Prozess:Streit in der Zelle

Lesezeit: 2 min

Betrunkene verletzt Polizisten, macht ihm aber auch Vorwürfe

Schon bei der Feststellung der Personalien vor dem Amtsgericht fängt die Kinnpartie von Stephanie P. verdächtig zu zittern an. Als dann Staatsanwalt Helmut Dworzak vorliest, dass die 25-Jährige in einer Märznacht auf der Feierbanane der Polizei gegenüber renitent war und einen Beamten getreten haben soll, als sie zur Wache gebracht werden sollte, gibt es kein Halten mehr: Die Studentin heult Rotz und Wasser. Als allerdings Jörg Zürner, ihr Anwalt, den Polizisten fragt, auf welcher Rechtsgrundlage die Frau mitgenommen und drei Stunden in einer Arrestzelle eingesperrt worden sei, gerät der in Erklärungsnot. Außerdem steht die Aussage der Münchnerin im Raum, der Polizist habe sie in der Zelle aufgefordert, ihren BH auszuziehen. Am Ende zieht der Beamte den Strafantrag zurück.

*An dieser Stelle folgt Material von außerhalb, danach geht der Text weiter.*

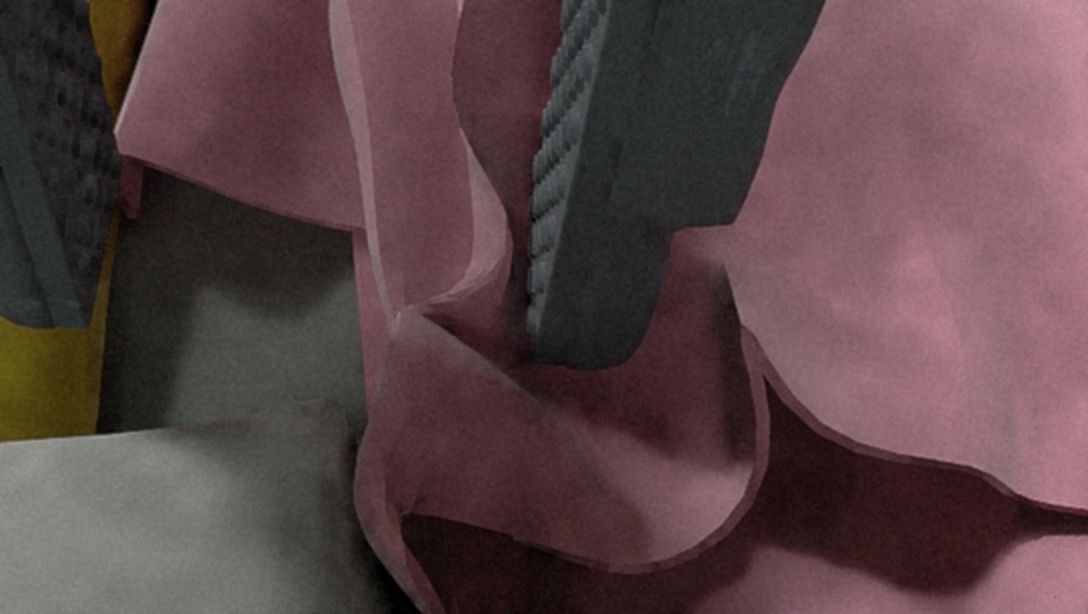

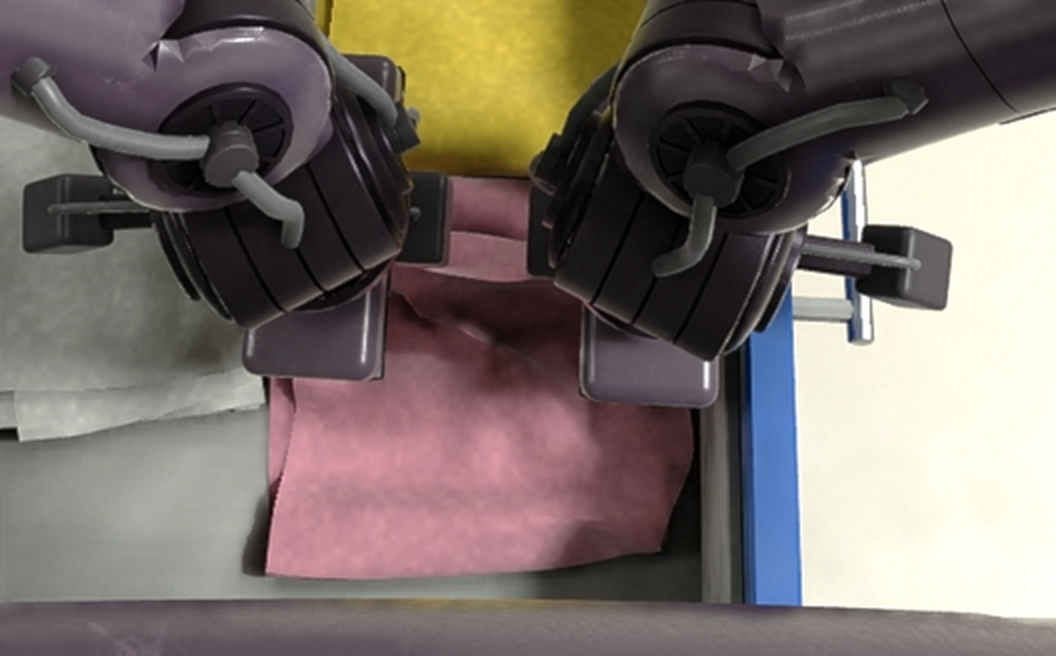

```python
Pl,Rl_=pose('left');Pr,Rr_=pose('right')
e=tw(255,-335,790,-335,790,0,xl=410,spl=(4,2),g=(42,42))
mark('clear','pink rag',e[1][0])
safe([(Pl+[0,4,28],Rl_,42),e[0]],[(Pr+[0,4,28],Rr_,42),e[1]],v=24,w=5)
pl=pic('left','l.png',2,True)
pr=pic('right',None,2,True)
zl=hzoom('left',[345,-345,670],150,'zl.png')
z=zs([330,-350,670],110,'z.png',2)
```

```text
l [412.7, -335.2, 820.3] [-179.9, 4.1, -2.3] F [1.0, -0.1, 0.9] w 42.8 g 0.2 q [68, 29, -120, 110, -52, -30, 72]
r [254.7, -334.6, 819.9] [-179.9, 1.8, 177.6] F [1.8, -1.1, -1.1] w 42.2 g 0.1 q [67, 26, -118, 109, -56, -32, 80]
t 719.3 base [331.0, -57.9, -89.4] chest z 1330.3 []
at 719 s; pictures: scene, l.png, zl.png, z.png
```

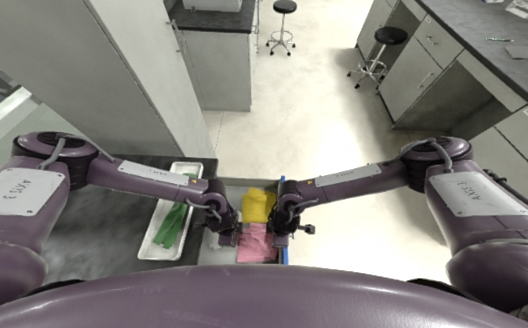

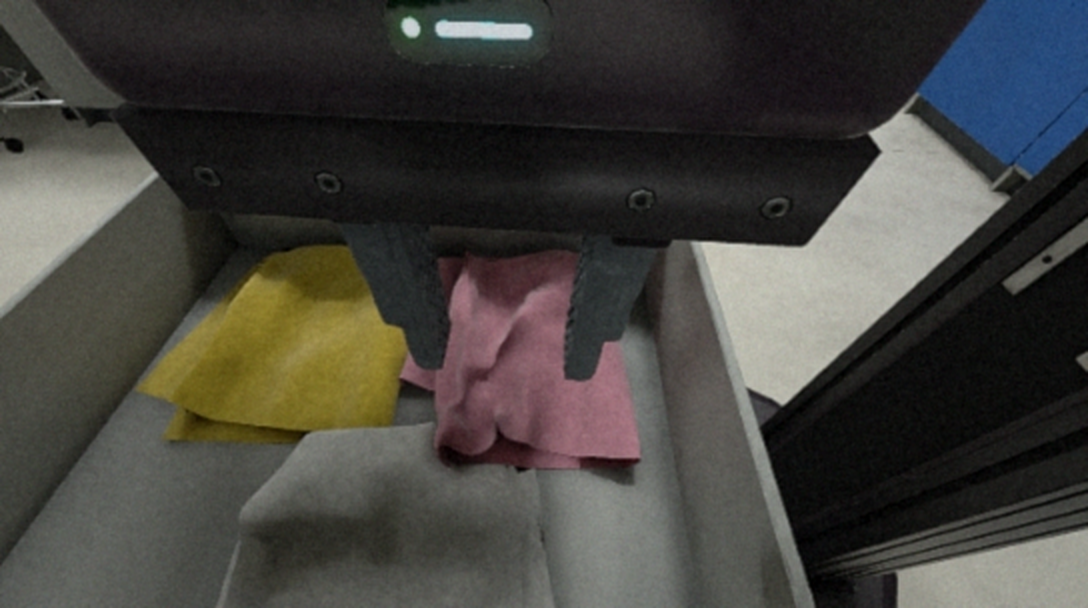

Mit etwa 1,8 Promille war die Lehramtsstudentin alles andere als nüchtern, als sie in der Nacht des 26. März gegen 4.30 Uhr zusammen mit ihrem amerikanischen Freund und dessen Clique nach Hofbräuhaus und Nachtclub bei der Disco Lenbachs & Söhne am Maximiliansplatz ankam. Dort kam es zu einer Rangelei mit dem Türsteher, weil der die betrunkenen Männer nicht in den Club lassen wollte. Einer aus der Gruppe zog sich eine blutende Wunde an der Augenbraue zu, die Polizei wurde alarmiert.

Als der Beamte der Altstadt-Inspektion mit seinem Kollegen ankam, sei die Lage ruhig gewesen, sagt er. Sie haben nur die Personalien aufnehmen wollen, "falls im Nachgang noch was kommt". Dabei habe die Angeklagte immer gestört, sie habe ihre Bekannten immer wegziehen wollen. Da sie auf mehrmalige Platzverweise nicht reagiert habe, habe man sie zum Polizeiauto gebracht, ihr die Hände auf den Rücken gefesselt und sie ins Auto geschoben. Dabei habe sie nach ihm getreten und ihn am Bein erwischt. Eine Schürfwunde war das Resultat. Im Auto sei die Frau dann ruhig gewesen. "Wir haben sie in die Arrestzelle gebracht und Kolleginnen dazu gerufen", sagt der Polizist aus. Dann sei er gegangen.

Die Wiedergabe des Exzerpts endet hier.